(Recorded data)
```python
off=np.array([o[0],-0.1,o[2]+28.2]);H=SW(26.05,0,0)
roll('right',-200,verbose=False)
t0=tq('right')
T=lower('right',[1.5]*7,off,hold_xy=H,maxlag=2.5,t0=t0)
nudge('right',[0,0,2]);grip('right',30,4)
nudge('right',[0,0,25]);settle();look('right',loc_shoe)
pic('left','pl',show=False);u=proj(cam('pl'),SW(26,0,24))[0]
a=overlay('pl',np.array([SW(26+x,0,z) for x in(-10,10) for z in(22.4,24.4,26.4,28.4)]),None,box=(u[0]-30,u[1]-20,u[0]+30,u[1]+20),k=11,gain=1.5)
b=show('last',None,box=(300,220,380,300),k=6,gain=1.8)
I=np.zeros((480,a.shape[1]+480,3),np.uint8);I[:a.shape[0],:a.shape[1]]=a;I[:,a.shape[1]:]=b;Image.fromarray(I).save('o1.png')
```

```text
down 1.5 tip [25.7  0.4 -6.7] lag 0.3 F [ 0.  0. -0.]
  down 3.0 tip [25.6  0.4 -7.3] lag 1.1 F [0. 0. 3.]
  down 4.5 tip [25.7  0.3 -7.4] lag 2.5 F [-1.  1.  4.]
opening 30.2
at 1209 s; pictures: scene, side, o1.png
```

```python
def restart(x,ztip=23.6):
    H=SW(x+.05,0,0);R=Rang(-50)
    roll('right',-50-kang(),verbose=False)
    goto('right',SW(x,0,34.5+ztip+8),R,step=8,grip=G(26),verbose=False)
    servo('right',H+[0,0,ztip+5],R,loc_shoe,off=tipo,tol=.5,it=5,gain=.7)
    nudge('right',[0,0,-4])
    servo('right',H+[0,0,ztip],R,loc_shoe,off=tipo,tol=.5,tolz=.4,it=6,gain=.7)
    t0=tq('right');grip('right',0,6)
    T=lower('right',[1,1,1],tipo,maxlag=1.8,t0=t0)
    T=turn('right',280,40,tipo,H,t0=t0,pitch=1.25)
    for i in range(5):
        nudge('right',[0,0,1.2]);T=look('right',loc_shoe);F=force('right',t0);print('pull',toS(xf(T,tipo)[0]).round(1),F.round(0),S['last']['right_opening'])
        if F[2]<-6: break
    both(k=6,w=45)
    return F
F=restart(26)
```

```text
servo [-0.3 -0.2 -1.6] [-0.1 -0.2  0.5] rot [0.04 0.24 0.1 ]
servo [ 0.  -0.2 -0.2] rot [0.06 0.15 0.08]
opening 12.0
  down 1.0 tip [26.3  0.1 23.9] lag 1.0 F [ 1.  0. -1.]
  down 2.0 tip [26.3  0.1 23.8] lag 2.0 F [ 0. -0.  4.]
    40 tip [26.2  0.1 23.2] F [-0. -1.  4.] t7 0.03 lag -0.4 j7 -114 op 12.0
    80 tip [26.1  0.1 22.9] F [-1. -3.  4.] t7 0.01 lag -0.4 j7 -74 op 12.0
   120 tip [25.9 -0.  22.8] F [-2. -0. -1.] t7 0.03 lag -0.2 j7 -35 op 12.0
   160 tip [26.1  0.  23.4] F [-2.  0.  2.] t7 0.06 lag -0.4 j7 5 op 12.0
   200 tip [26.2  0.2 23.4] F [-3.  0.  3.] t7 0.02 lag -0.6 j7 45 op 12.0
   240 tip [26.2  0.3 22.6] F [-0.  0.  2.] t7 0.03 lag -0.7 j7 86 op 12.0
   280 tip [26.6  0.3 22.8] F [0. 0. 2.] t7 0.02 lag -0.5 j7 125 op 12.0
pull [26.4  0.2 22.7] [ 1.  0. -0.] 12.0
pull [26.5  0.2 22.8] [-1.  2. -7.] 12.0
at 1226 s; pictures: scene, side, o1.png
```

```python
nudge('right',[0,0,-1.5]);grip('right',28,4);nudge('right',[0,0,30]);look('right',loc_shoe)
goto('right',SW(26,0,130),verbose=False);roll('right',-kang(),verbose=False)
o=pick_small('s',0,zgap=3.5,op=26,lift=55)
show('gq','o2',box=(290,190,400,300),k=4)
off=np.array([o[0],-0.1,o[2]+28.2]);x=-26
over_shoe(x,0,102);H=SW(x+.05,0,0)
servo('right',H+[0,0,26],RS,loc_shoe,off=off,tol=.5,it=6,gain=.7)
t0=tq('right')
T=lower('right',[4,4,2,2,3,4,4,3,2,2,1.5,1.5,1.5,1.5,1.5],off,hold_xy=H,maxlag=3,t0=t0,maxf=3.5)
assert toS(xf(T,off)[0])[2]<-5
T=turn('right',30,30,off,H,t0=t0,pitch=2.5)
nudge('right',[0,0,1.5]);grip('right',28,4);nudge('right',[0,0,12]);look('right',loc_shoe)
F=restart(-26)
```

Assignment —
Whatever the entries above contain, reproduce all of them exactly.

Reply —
```python
off=np.array([o[0],-0.1,o[2]+28.2]);H=SW(26.05,0,0)
roll('right',-200,verbose=False)
t0=tq('right')
T=lower('right',[1.5]*7,off,hold_xy=H,maxlag=2.5,t0=t0)
nudge('right',[0,0,2]);grip('right',30,4)
nudge('right',[0,0,25]);settle();look('right',loc_shoe)
pic('left','pl',show=False);u=proj(cam('pl'),SW(26,0,24))[0]
a=overlay('pl',np.array([SW(26+x,0,z) for x in(-10,10) for z in(22.4,24.4,26.4,28.4)]),None,box=(u[0]-30,u[1]-20,u[0]+30,u[1]+20),k=11,gain=1.5)
b=show('last',None,box=(300,220,380,300),k=6,gain=1.8)
I=np.zeros((480,a.shape[1]+480,3),np.uint8);I[:a.shape[0],:a.shape[1]]=a;I[:,a.shape[1]:]=b;Image.fromarray(I).save('o1.png')
```

```text
down 1.5 tip [25.7  0.4 -6.7] lag 0.3 F [ 0.  0. -0.]
  down 3.0 tip [25.6  0.4 -7.3] lag 1.1 F [0. 0. 3.]
  down 4.5 tip [25.7  0.3 -7.4] lag 2.5 F [-1.  1.  4.]
opening 30.2
at 1209 s; pictures: scene, side, o1.png
```

```python
def restart(x,ztip=23.6):
    H=SW(x+.05,0,0);R=Rang(-50)
    roll('right',-50-kang(),verbose=False)
    goto('right',SW(x,0,34.5+ztip+8),R,step=8,grip=G(26),verbose=False)
    servo('right',H+[0,0,ztip+5],R,loc_shoe,off=tipo,tol=.5,it=5,gain=.7)
    nudge('right',[0,0,-4])
    servo('right',H+[0,0,ztip],R,loc_shoe,off=tipo,tol=.5,tolz=.4,it=6,gain=.7)
    t0=tq('right');grip('right',0,6)
    T=lower('right',[1,1,1],tipo,maxlag=1.8,t0=t0)
    T=turn('right',280,40,tipo,H,t0=t0,pitch=1.25)
    for i in range(5):
        nudge('right',[0,0,1.2]);T=look('right',loc_shoe);F=force('right',t0);print('pull',toS(xf(T,tipo)[0]).round(1),F.round(0),S['last']['right_opening'])
        if F[2]<-6: break
    both(k=6,w=45)
    return F
F=restart(26)
```

```text
servo [-0.3 -0.2 -1.6] [-0.1 -0.2  0.5] rot [0.04 0.24 0.1 ]
servo [ 0.  -0.2 -0.2] rot [0.06 0.15 0.08]
opening 12.0
  down 1.0 tip [26.3  0.1 23.9] lag 1.0 F [ 1.  0. -1.]
  down 2.0 tip [26.3  0.1 23.8] lag 2.0 F [ 0. -0.  4.]
    40 tip [26.2  0.1 23.2] F [-0. -1.  4.] t7 0.03 lag -0.4 j7 -114 op 12.0
    80 tip [26.1  0.1 22.9] F [-1. -3.  4.] t7 0.01 lag -0.4 j7 -74 op 12.0
   120 tip [25.9 -0.  22.8] F [-2. -0. -1.] t7 0.03 lag -0.2 j7 -35 op 12.0
   160 tip [26.1  0.  23.4] F [-2.  0.  2.] t7 0.06 lag -0.4 j7 5 op 12.0
   200 tip [26.2  0.2 23.4] F [-3.  0.  3.] t7 0.02 lag -0.6 j7 45 op 12.0
   240 tip [26.2  0.3 22.6] F [-0.  0.  2.] t7 0.03 lag -0.7 j7 86 op 12.0
   280 tip [26.6  0.3 22.8] F [0. 0. 2.] t7 0.02 lag -0.5 j7 125 op 12.0
pull [26.4  0.2 22.7] [ 1.  0. -0.] 12.0
pull [26.5  0.2 22.8] [-1.  2. -7.] 12.0
at 1226 s; pictures: scene, side, o1.png
```

```python
nudge('right',[0,0,-1.5]);grip('right',28,4);nudge('right',[0,0,30]);look('right',loc_shoe)
goto('right',SW(26,0,130),verbose=False);roll('right',-kang(),verbose=False)
o=pick_small('s',0,zgap=3.5,op=26,lift=55)
show('gq','o2',box=(290,190,400,300),k=4)
off=np.array([o[0],-0.1,o[2]+28.2]);x=-26
over_shoe(x,0,102);H=SW(x+.05,0,0)
servo('right',H+[0,0,26],RS,loc_shoe,off=off,tol=.5,it=6,gain=.7)
t0=tq('right')
T=lower('right',[4,4,2,2,3,4,4,3,2,2,1.5,1.5,1.5,1.5,1.5],off,hold_xy=H,maxlag=3,t0=t0,maxf=3.5)
assert toS(xf(T,off)[0])[2]<-5
T=turn('right',30,30,off,H,t0=t0,pitch=2.5)
nudge('right',[0,0,1.5]);grip('right',28,4);nudge('right',[0,0,12]);look('right',loc_shoe)
F=restart(-26)
```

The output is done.